As I do every month, I’m linking up today with the Siena Sisters Catholic Women’s Blogging Network Hop.  You can see from the title of my post what I am supposed to be writing about.  And wouldn’t you think I’d have been brimming over with things to say?  Yet I’ve found myself struggling and wondering why.

I’ve written before about why I remain a Catholic, and reiterated many of those sentiments in a later post where I explained how intrinsic my faith is to my very identity.   And maybe that’s why this is hard.  Maybe it’s because being Catholic isn’t something I ever consciously chose.  Maybe it’s because it’s too much a part for me to see it clearly.  It’s like being asked why I love my mother or father.  I could tell you things I like or love ABOUT them, but that’s not WHY I love them.

It’s entirely possible I am overthinking this, but I’m going to change focus just a bit and write about some things I love ABOUT my Catholic faith.  Even that is hard, since there is nothing about it that I don’t love! But I’ll try to focus in on a few things, in no particular order.

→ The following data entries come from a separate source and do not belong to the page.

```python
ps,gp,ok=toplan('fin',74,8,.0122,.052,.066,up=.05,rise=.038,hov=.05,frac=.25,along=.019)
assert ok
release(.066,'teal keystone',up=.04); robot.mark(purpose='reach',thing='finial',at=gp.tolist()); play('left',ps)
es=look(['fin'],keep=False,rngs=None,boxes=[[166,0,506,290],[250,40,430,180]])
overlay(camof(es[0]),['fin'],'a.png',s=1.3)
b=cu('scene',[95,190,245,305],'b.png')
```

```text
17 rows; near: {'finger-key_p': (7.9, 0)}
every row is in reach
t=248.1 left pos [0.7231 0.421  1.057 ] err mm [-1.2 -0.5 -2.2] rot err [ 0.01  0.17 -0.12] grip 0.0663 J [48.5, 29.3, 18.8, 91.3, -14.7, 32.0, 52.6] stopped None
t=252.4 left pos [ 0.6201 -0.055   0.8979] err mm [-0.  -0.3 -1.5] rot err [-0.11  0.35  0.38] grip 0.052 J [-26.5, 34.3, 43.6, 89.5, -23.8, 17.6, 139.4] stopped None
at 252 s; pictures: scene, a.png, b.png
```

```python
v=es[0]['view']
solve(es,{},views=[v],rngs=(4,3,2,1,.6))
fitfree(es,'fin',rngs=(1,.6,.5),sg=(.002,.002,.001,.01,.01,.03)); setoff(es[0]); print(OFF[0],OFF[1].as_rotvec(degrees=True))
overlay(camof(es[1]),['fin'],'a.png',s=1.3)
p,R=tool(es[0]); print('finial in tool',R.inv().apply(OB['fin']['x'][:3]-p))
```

  • The Church is not a cult of personality.  My feelings about a particular priest or even a particular Pope don’t affect my allegiance to the teachings and truth of the Church.  The Church has survived all forms of corruption and we have Jesus’s own assurances that the Church shall prevail: “And I say to you: That you are Peter; and upon this rock I will build my church, and the gates of hell shall not prevail against it.” (Matthew 16:18)
  • The Church is a repository of incredible wisdom.  Just the other day, my husband I were discussing something we’d heard or read (I can’t remember what it was) and he said he wished that the Church had explained whatever it was.  And I just laughed at him and said, “You haven’t looked it up, have you?” Because I knew that of course the Church has written about and explained it somewhere because the Church has explanations for everything!  I take comfort in the fact that great minds have been exploring the mysteries of the universe and explicating the faith for centuries.  The Church doesn’t rest on one person’s interpretation.
  • Related to the above is that the Church has very clear rules, principles, and precepts, and they don’t change.  The Church rises to the challenge of the modern world with nuanced explanations or interpretations or the application of old rules to new issues.  It isn’t always easy to live up to the demands of the faith, but there is plenty of guidance available for those of us who want to try.
  • All of the above sounds dry and intellectual, but I also find great solace in the fact that the Catholic faith has endured for so long and that it is practiced by so many around the globe.  It is strengthening to know that I am united to so many other believers, past and present, especially the Saints, whose examples we as Catholics are blessed to be able to follow.
  • Finally, I love the Church’s engagement with the world.  I love that we are to be salt and light (Matthew 5:13-16) and that the Church provides us with clear directions on how to do that through the instructions of our Bishops.  I love the Church’s commitment to social justice and its defense of life and human dignity from conception to natural death.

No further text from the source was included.